Newman starred in more than 50 films, including "The Rack," "The Long Hot Summer" (for which he was named Best Actor at the Cannes Film Festival), "The Left-Handed Gun," "Exodus," "Sweet Bird of Youth," "The Hustler," "Paris Blues," "What a Way to Go," "Harper," Alfred Hitchcock's "Torn Curtain" and many more.

In 2003, Newman appeared in a Broadway theater revival of Thornton Wilder's "Our Town." He received his first Tony Award nomination for his performance. PBS and the cable network Showtime aired a taping of the production, and Newman was nominated for an Emmy Award, for Outstanding Lead Actor in a Miniseries or TV Movie.

In 2005, Newman was given an Emmy award, a Golden Globe and a Screen Actors Guild award for his performance in the mini series "Empire Falls," for which he also served as executive producer.

Newman also was recognized for his work behind the camera, earning an Academy Award nomination for Best Picture and a Golden Globe award for Best Director for "Rachel, Rachel," which he produced and directed, and which starred his wife, Joanne Woodward.

In May 2007, Newman told ABC News' "Good Morning America" that he had given up acting.

"I'm not able to work anymore as an actor at the level I would want to," he said. "You start to lose your memory, your confidence, your invention. So that's pretty much a closed book for me."

Newman cultivated passions outside acting, notably auto racing. He took home trophies from Le Mans and Daytona and was co-owner of an Indy car team.

Marriage

During the filming of "The Long Hot Summer," Newman co-starred with Joanne Woodward, whom he knew from their work together in a Broadway production of "Picnic." The two fell in love, and after Newman's first wife agreed to give him a divorce, they married in 1958.

Unlike most Hollywood couples, Newman and Woodward never split. He once said, when asked how it was that they were able to stay true to one another, "Why fool around with hamburger when you have steak at home?"

A statement released today by Newman's spokesman quoted an unnamed friend of the actor remembering what it was like to watch him watch Woodward.
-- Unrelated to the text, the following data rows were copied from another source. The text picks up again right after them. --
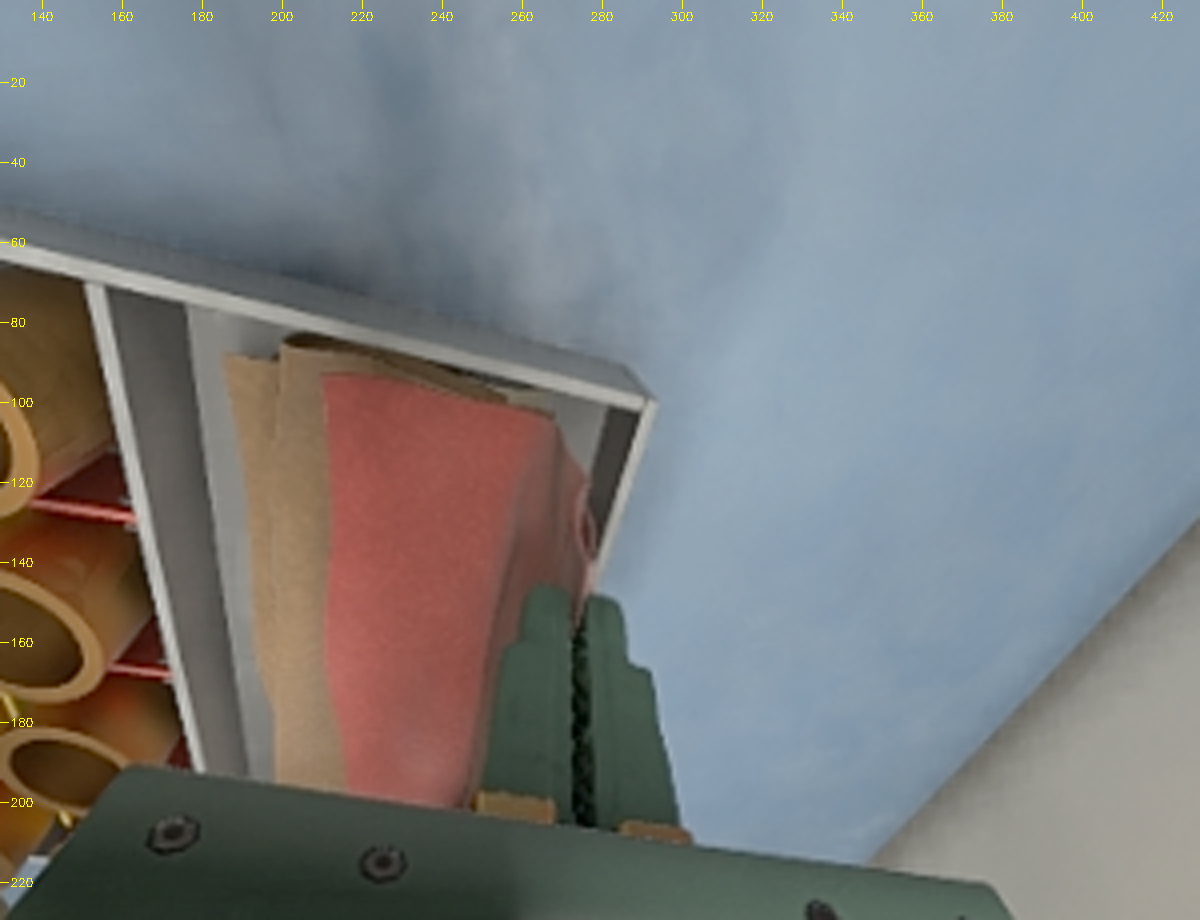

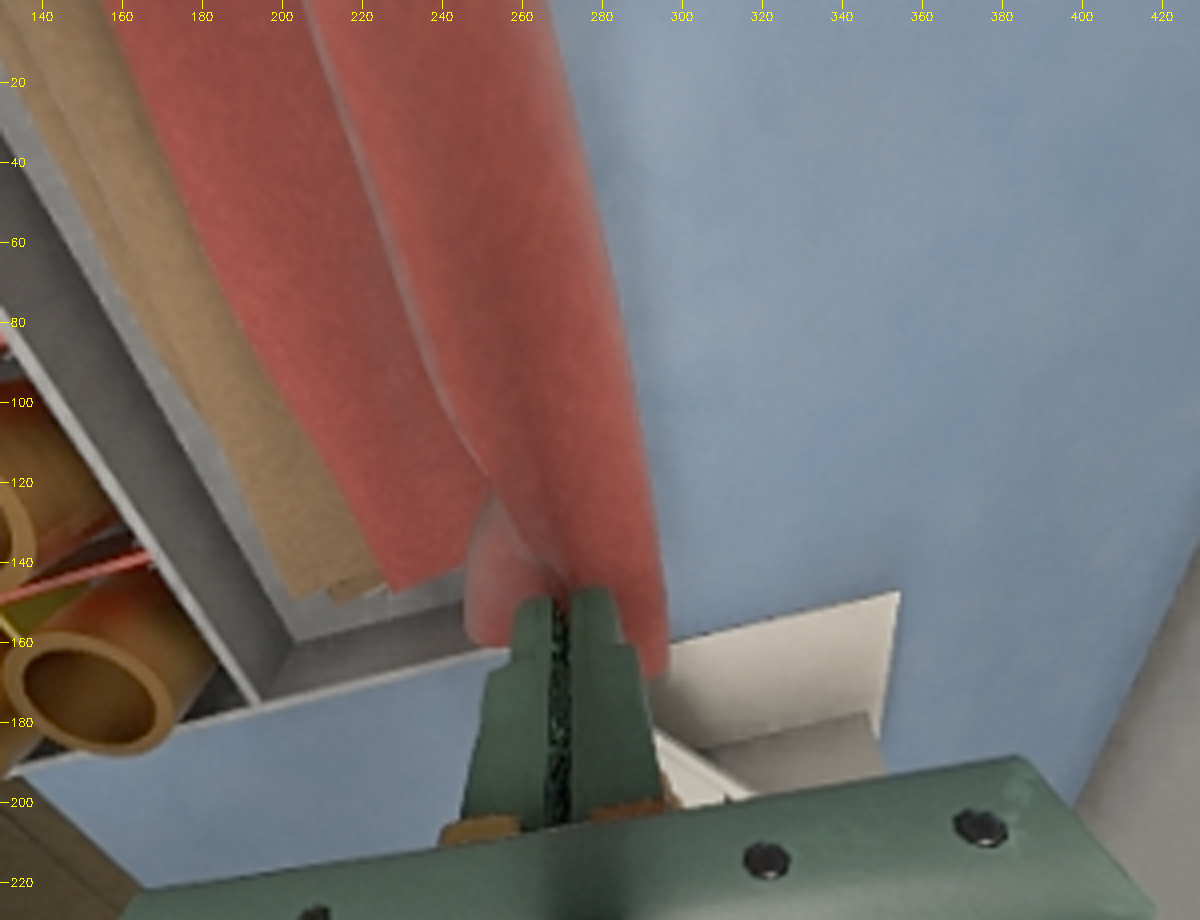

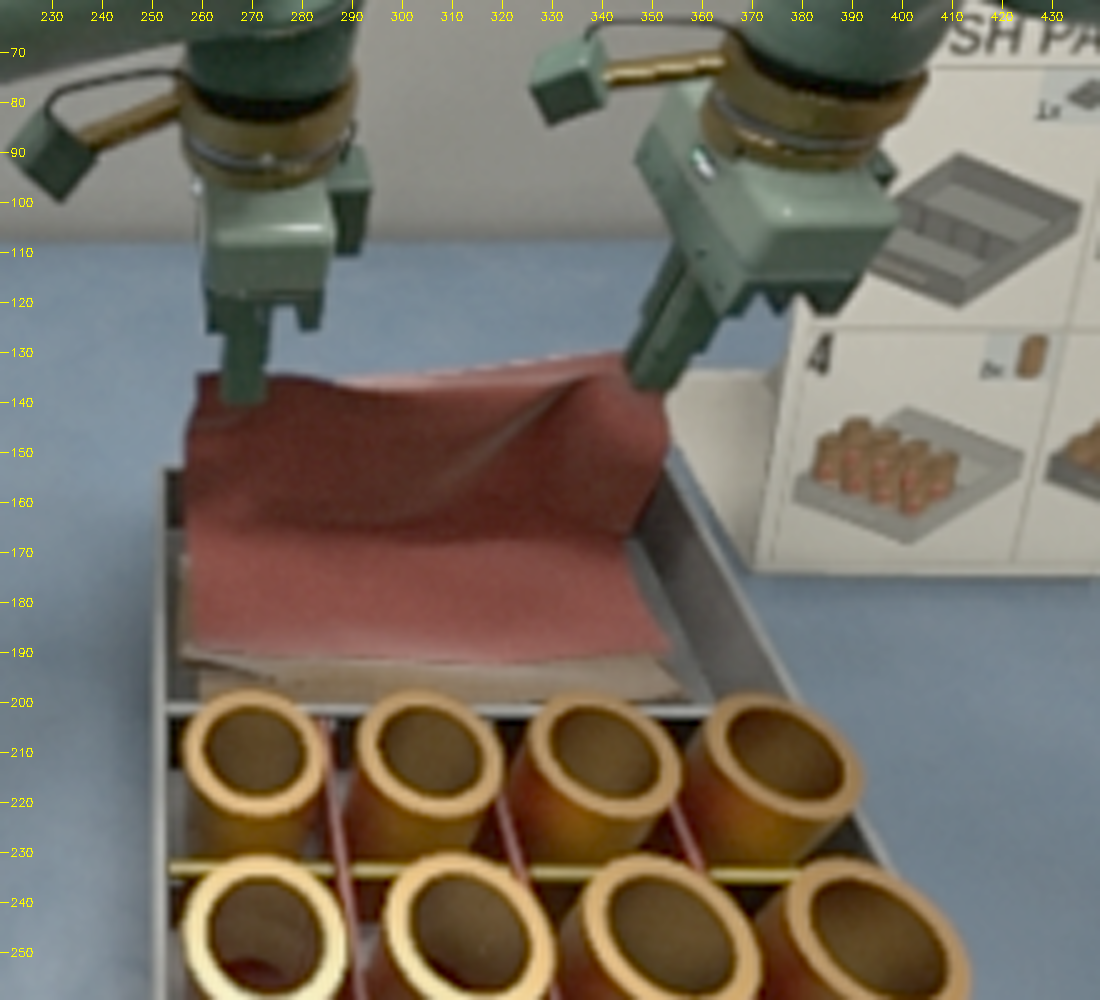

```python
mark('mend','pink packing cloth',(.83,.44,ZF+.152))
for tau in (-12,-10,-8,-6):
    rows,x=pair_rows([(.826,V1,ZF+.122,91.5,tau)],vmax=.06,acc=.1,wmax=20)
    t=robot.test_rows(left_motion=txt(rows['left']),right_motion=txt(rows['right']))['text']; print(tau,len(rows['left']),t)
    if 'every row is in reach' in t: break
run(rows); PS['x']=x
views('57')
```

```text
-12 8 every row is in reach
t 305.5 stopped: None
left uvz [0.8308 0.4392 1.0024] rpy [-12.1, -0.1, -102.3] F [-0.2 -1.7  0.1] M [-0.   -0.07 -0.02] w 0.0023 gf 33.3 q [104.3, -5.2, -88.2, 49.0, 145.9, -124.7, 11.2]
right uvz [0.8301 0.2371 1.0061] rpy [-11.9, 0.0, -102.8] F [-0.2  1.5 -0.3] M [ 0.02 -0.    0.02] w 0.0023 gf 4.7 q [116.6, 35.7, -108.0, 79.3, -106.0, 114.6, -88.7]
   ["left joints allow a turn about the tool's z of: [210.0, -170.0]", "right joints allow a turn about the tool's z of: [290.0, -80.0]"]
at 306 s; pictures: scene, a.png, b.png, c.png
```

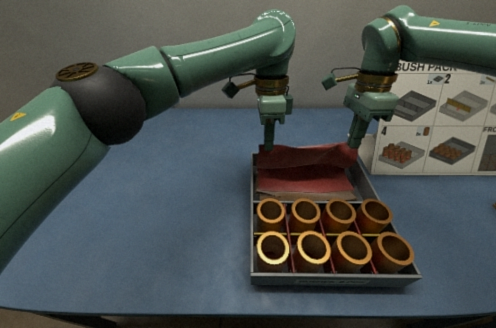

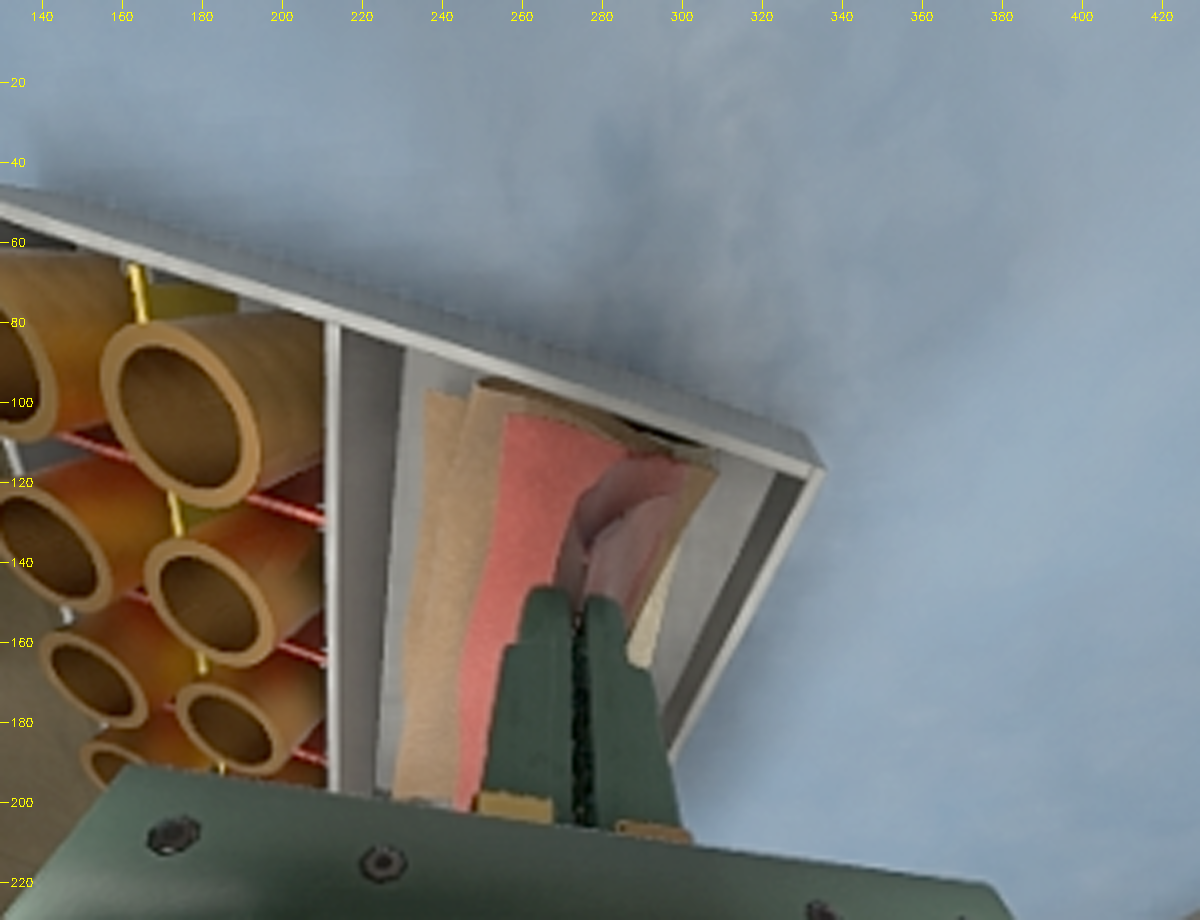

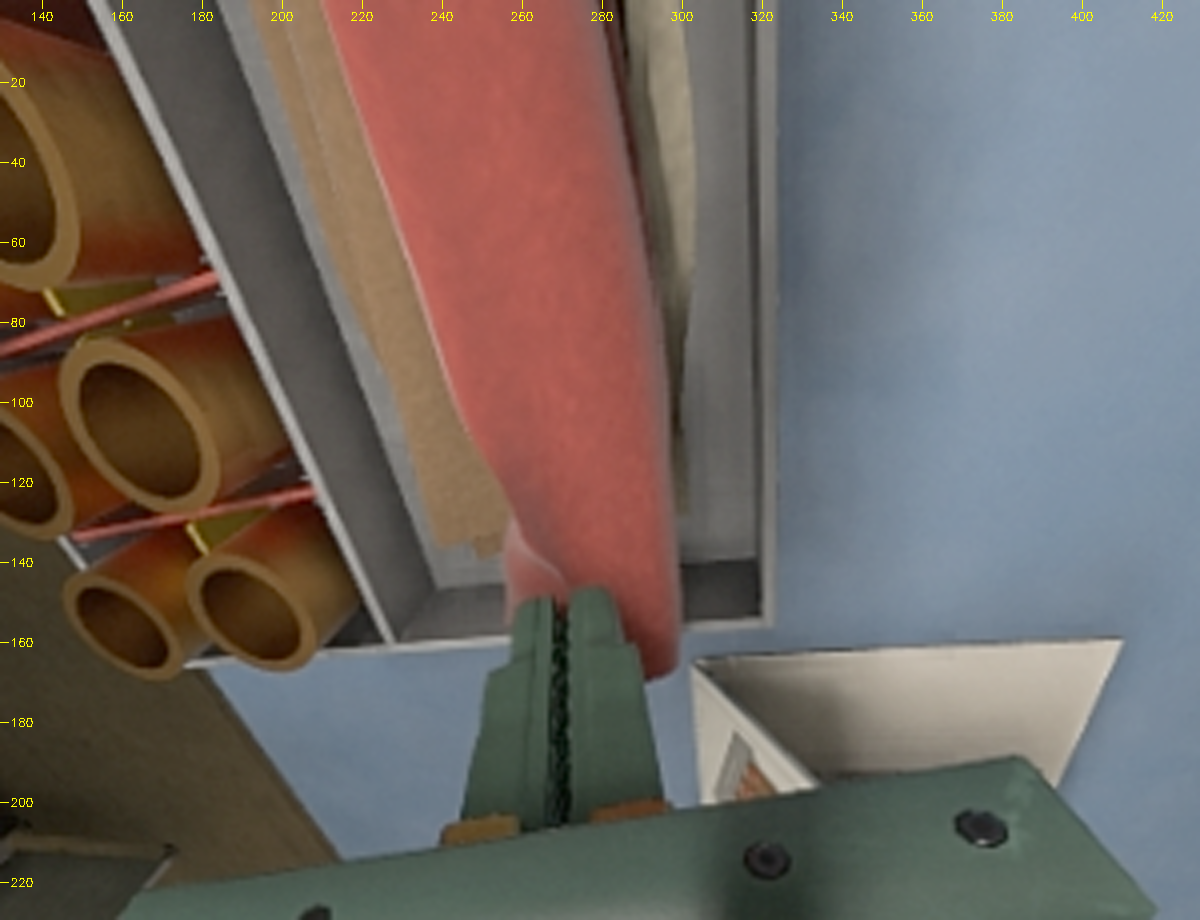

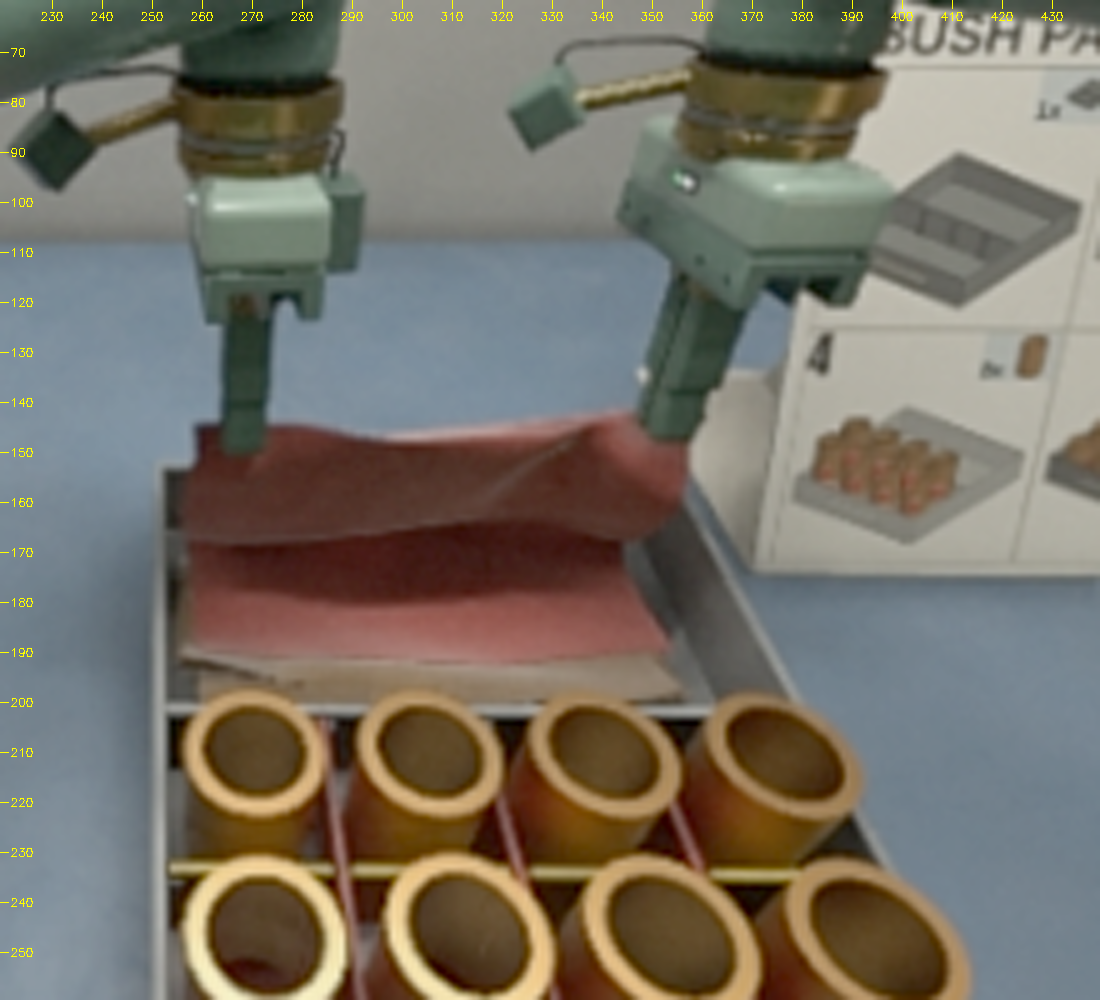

"No one in his audience was ever privy to the tenderness and pride Paul had for Joanne and her talent," the friend was quoted as saying. "Watching him on the set watching her, from his seat by the camera, was to see a man transformed: his brave face taken all unawares, his lips parted in amazement, his eyes brimming with tears that never fell. It was a brief window into a man in perpetual love."

Charity

In the 1980s Newman turned his attention to charity work. He started Newman's Own, a food company that he built from the ground up, with all of the proceeds going to charity -- more than $240 million to date. He also started "Hole-in-the-Wall Camps" for terminally ill children. The name for those camps came from the gangsters' hideout in his film, "Butch Cassidy and the Sundance Kid."

When asked why he started the "Hole-in-the-Wall" camps, Newman spoke of luck: "I wanted to acknowledge luck: the chance and benevolence of it in my life, and the brutality of it in the lives of others, who might not be allowed the good fortune of a lifetime to correct it."